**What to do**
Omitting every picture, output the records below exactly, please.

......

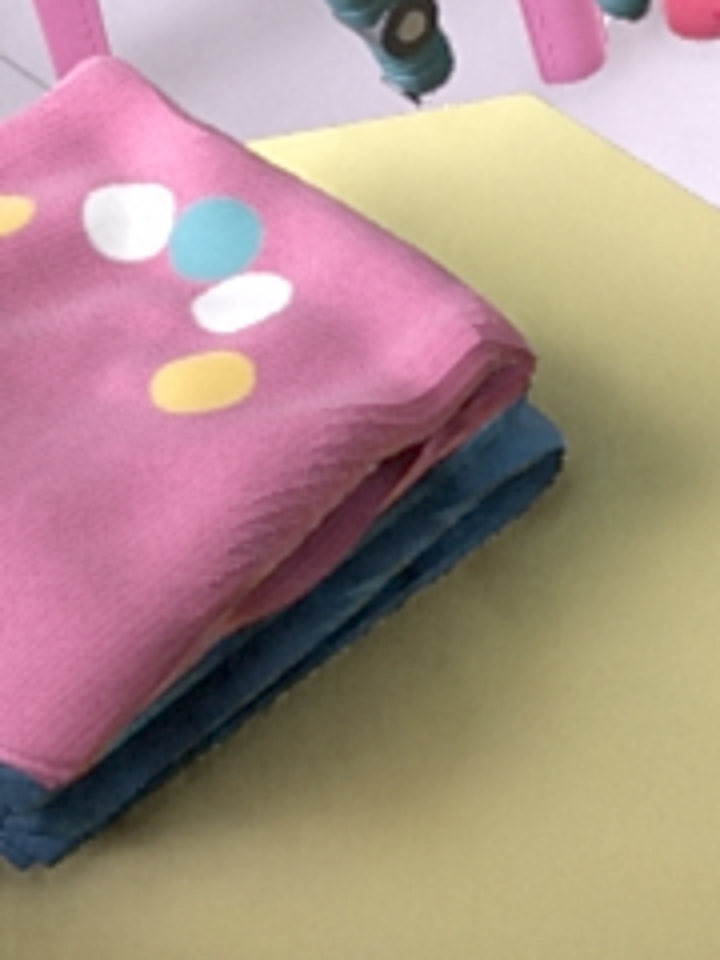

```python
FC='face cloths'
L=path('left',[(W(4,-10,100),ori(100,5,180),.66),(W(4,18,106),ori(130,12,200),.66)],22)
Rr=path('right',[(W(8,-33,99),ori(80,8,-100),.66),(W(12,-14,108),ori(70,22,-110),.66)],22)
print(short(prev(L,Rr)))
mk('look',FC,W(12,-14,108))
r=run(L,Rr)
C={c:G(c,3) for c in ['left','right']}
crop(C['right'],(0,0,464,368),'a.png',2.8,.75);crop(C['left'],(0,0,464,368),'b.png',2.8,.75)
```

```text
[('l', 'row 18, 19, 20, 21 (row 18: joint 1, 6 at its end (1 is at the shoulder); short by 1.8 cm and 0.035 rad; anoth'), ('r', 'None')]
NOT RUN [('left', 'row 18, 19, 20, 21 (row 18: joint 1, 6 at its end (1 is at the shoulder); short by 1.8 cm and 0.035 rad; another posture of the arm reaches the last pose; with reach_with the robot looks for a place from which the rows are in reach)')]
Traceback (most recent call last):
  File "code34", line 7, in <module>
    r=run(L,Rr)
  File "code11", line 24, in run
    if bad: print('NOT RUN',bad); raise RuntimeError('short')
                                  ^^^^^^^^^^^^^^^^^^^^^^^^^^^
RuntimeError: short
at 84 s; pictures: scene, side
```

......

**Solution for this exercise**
```python
FC='face cloths'
L=path('left',[(W(4,-10,100),ori(100,5,180),.66),(W(4,18,106),ori(130,12,200),.66)],22)
Rr=path('right',[(W(8,-33,99),ori(80,8,-100),.66),(W(12,-14,108),ori(70,22,-110),.66)],22)
print(short(prev(L,Rr)))
mk('look',FC,W(12,-14,108))
r=run(L,Rr)
C={c:G(c,3) for c in ['left','right']}
crop(C['right'],(0,0,464,368),'a.png',2.8,.75);crop(C['left'],(0,0,464,368),'b.png',2.8,.75)
```

```text
[('l', 'row 18, 19, 20, 21 (row 18: joint 1, 6 at its end (1 is at the shoulder); short by 1.8 cm and 0.035 rad; anoth'), ('r', 'None')]
NOT RUN [('left', 'row 18, 19, 20, 21 (row 18: joint 1, 6 at its end (1 is at the shoulder); short by 1.8 cm and 0.035 rad; another posture of the arm reaches the last pose; with reach_with the robot looks for a place from which the rows are in reach)')]
Traceback (most recent call last):
  File "code34", line 7, in <module>
    r=run(L,Rr)
  File "code11", line 24, in run
    if bad: print('NOT RUN',bad); raise RuntimeError('short')
                                  ^^^^^^^^^^^^^^^^^^^^^^^^^^^
RuntimeError: short
at 84 s; pictures: scene, side
```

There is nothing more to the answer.